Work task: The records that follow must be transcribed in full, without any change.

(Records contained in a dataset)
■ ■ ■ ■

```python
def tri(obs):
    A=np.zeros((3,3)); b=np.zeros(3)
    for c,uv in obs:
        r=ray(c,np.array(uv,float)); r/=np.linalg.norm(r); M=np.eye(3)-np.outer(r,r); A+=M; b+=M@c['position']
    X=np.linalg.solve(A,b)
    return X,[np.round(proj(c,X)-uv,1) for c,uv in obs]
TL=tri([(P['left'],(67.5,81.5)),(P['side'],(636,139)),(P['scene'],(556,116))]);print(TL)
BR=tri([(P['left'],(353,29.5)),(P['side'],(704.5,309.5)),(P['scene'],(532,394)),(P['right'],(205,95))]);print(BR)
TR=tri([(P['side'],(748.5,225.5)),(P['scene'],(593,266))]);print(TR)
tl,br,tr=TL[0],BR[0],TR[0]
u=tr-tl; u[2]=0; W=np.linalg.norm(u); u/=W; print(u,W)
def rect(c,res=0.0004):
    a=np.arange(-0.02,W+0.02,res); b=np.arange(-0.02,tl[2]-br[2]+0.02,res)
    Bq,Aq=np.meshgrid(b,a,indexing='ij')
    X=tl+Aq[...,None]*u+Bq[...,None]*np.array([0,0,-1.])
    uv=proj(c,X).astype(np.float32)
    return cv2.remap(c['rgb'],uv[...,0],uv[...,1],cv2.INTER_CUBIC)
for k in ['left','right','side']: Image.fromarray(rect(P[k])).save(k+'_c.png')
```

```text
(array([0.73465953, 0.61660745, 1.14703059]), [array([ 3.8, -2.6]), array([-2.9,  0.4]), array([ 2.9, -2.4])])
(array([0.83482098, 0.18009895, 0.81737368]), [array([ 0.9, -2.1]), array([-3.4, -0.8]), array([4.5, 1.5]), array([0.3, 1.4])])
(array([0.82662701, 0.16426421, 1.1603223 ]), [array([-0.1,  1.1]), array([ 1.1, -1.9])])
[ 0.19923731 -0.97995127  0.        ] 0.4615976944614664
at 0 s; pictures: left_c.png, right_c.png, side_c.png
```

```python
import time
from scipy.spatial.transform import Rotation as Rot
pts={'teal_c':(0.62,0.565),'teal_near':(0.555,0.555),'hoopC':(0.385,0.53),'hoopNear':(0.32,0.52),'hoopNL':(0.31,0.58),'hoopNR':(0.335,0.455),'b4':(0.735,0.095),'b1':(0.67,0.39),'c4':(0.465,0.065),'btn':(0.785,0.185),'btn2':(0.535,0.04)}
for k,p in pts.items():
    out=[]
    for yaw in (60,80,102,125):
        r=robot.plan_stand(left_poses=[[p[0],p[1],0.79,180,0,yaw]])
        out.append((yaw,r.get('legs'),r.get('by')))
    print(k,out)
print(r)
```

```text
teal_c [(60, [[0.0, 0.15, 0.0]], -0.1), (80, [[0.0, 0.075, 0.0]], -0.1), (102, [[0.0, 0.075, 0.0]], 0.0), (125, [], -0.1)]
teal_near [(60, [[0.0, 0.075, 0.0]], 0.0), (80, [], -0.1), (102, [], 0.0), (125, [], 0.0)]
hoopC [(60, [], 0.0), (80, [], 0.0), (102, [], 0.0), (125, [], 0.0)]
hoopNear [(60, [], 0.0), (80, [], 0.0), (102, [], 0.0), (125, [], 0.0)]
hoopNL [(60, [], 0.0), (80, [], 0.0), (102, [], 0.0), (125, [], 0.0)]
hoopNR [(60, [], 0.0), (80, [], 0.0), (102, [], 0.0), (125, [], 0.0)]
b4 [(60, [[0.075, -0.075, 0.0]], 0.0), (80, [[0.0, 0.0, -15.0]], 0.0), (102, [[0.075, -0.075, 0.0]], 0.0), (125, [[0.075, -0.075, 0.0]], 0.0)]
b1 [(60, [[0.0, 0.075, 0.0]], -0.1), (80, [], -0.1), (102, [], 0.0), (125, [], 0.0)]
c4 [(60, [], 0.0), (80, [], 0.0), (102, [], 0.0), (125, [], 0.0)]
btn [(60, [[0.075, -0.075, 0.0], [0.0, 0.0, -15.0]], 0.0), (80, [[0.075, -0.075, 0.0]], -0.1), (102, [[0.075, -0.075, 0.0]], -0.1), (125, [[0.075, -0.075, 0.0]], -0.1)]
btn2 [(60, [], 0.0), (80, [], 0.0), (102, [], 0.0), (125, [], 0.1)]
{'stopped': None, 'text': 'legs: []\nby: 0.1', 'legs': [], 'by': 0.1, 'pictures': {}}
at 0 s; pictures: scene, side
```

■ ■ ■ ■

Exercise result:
```python
def tri(obs):
    A=np.zeros((3,3)); b=np.zeros(3)
    for c,uv in obs:
        r=ray(c,np.array(uv,float)); r/=np.linalg.norm(r); M=np.eye(3)-np.outer(r,r); A+=M; b+=M@c['position']
    X=np.linalg.solve(A,b)
    return X,[np.round(proj(c,X)-uv,1) for c,uv in obs]
TL=tri([(P['left'],(67.5,81.5)),(P['side'],(636,139)),(P['scene'],(556,116))]);print(TL)
BR=tri([(P['left'],(353,29.5)),(P['side'],(704.5,309.5)),(P['scene'],(532,394)),(P['right'],(205,95))]);print(BR)
TR=tri([(P['side'],(748.5,225.5)),(P['scene'],(593,266))]);print(TR)
tl,br,tr=TL[0],BR[0],TR[0]
u=tr-tl; u[2]=0; W=np.linalg.norm(u); u/=W; print(u,W)
def rect(c,res=0.0004):
    a=np.arange(-0.02,W+0.02,res); b=np.arange(-0.02,tl[2]-br[2]+0.02,res)
    Bq,Aq=np.meshgrid(b,a,indexing='ij')
    X=tl+Aq[...,None]*u+Bq[...,None]*np.array([0,0,-1.])
    uv=proj(c,X).astype(np.float32)
    return cv2.remap(c['rgb'],uv[...,0],uv[...,1],cv2.INTER_CUBIC)
for k in ['left','right','side']: Image.fromarray(rect(P[k])).save(k+'_c.png')
```

```text
(array([0.73465953, 0.61660745, 1.14703059]), [array([ 3.8, -2.6]), array([-2.9,  0.4]), array([ 2.9, -2.4])])
(array([0.83482098, 0.18009895, 0.81737368]), [array([ 0.9, -2.1]), array([-3.4, -0.8]), array([4.5, 1.5]), array([0.3, 1.4])])
(array([0.82662701, 0.16426421, 1.1603223 ]), [array([-0.1,  1.1]), array([ 1.1, -1.9])])
[ 0.19923731 -0.97995127  0.        ] 0.4615976944614664
at 0 s; pictures: left_c.png, right_c.png, side_c.png
```

```python
import time
from scipy.spatial.transform import Rotation as Rot
pts={'teal_c':(0.62,0.565),'teal_near':(0.555,0.555),'hoopC':(0.385,0.53),'hoopNear':(0.32,0.52),'hoopNL':(0.31,0.58),'hoopNR':(0.335,0.455),'b4':(0.735,0.095),'b1':(0.67,0.39),'c4':(0.465,0.065),'btn':(0.785,0.185),'btn2':(0.535,0.04)}
for k,p in pts.items():
    out=[]
    for yaw in (60,80,102,125):
        r=robot.plan_stand(left_poses=[[p[0],p[1],0.79,180,0,yaw]])
        out.append((yaw,r.get('legs'),r.get('by')))
    print(k,out)
print(r)
```

```text
teal_c [(60, [[0.0, 0.15, 0.0]], -0.1), (80, [[0.0, 0.075, 0.0]], -0.1), (102, [[0.0, 0.075, 0.0]], 0.0), (125, [], -0.1)]
teal_near [(60, [[0.0, 0.075, 0.0]], 0.0), (80, [], -0.1), (102, [], 0.0), (125, [], 0.0)]
hoopC [(60, [], 0.0), (80, [], 0.0), (102, [], 0.0), (125, [], 0.0)]
hoopNear [(60, [], 0.0), (80, [], 0.0), (102, [], 0.0), (125, [], 0.0)]
hoopNL [(60, [], 0.0), (80, [], 0.0), (102, [], 0.0), (125, [], 0.0)]
hoopNR [(60, [], 0.0), (80, [], 0.0), (102, [], 0.0), (125, [], 0.0)]
b4 [(60, [[0.075, -0.075, 0.0]], 0.0), (80, [[0.0, 0.0, -15.0]], 0.0), (102, [[0.075, -0.075, 0.0]], 0.0), (125, [[0.075, -0.075, 0.0]], 0.0)]
b1 [(60, [[0.0, 0.075, 0.0]], -0.1), (80, [], -0.1), (102, [], 0.0), (125, [], 0.0)]
c4 [(60, [], 0.0), (80, [], 0.0), (102, [], 0.0), (125, [], 0.0)]
btn [(60, [[0.075, -0.075, 0.0], [0.0, 0.0, -15.0]], 0.0), (80, [[0.075, -0.075, 0.0]], -0.1), (102, [[0.075, -0.075, 0.0]], -0.1), (125, [[0.075, -0.075, 0.0]], -0.1)]
btn2 [(60, [], 0.0), (80, [], 0.0), (102, [], 0.0), (125, [], 0.1)]
{'stopped': None, 'text': 'legs: []\nby: 0.1', 'legs': [], 'by': 0.1, 'pictures': {}}
at 0 s; pictures: scene, side
```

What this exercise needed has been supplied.